だからこそ、上記リンク先の本題である日本の拉致問題についても、その矛盾から目を背けたい故に、関心の薄い態度になってしまうのではないでしょうか。
多文化主義という仮面の下にあったもの - maukitiの日記
以前の日記でも書きましたけど、結局彼らが辿りついた人種のサラダボウルのような多文化主義って相互無視による共存と平和、でしかなかったわけで。その他者の価値観に干渉しないという個人主義の果てにあったが、やっぱりこうしたある種の無関心と不干渉に行き着くのは当然の帰結ではないかと。確かにそれはベストでは決して無いけどもベターなやり方ではあったのでしょうけども。

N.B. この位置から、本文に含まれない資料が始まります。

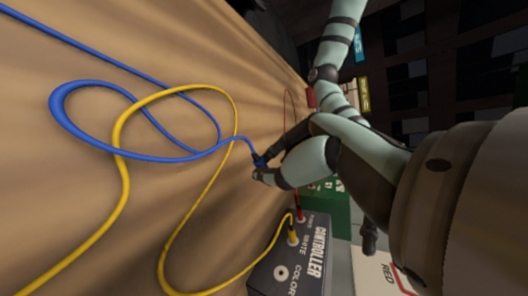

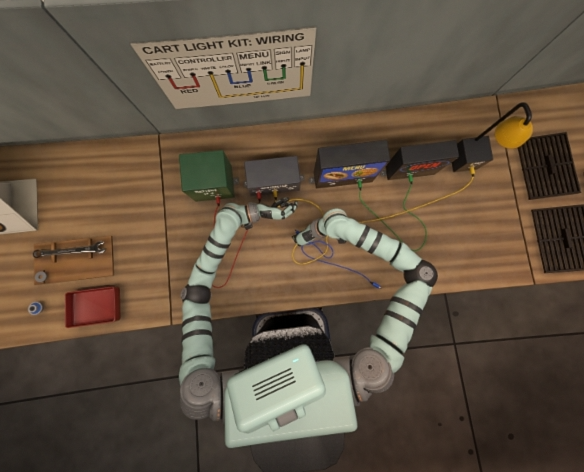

しかし、多文化主義の先進国でもあったイギリスやフランスなどの欧州諸国がその問題に直面しているように、そのアイデンティティの『構築過程についての正当性』という問題は現実として存在しているわけです。
例えば保守的な宗教家庭(別にキリストでもイスラムでもどっちでもいいです)に育った若い娘への――宗教的価値観の教育という名の下に行われる――「自由の抑圧」について、社会は一体何処まで干渉すべきなのか? 「肌が出るような服は着るな」とか、「男友達と出かけるな」とか、「宗教や民族の違う友人とは付き合うな」とか。
勿論それはあからさまに行き過ぎれば当然アウトでしょう。洗脳だったり暴力だったり。では、その行き過ぎてしまうラインって厳密には一体どこなのか? 両親という圧倒的な権威によって押し付けられた価値観について、それはほんとうにその娘という個人が自らの意思で選択した結果なのか? そこに他者が口を出す権利はあるのか? もし口が出せるとすれば多文化主義とはそもそも一体なんなのか?
この問題って『多文化主義』を語る上で避けられない問題ではあるんですが、しかしどう見てもナイーブでセンシティブ過ぎて簡単に答えなど出せるはずもなく、世界中で暗黙の了解の下に見て見ぬフリをされ続けているのでした。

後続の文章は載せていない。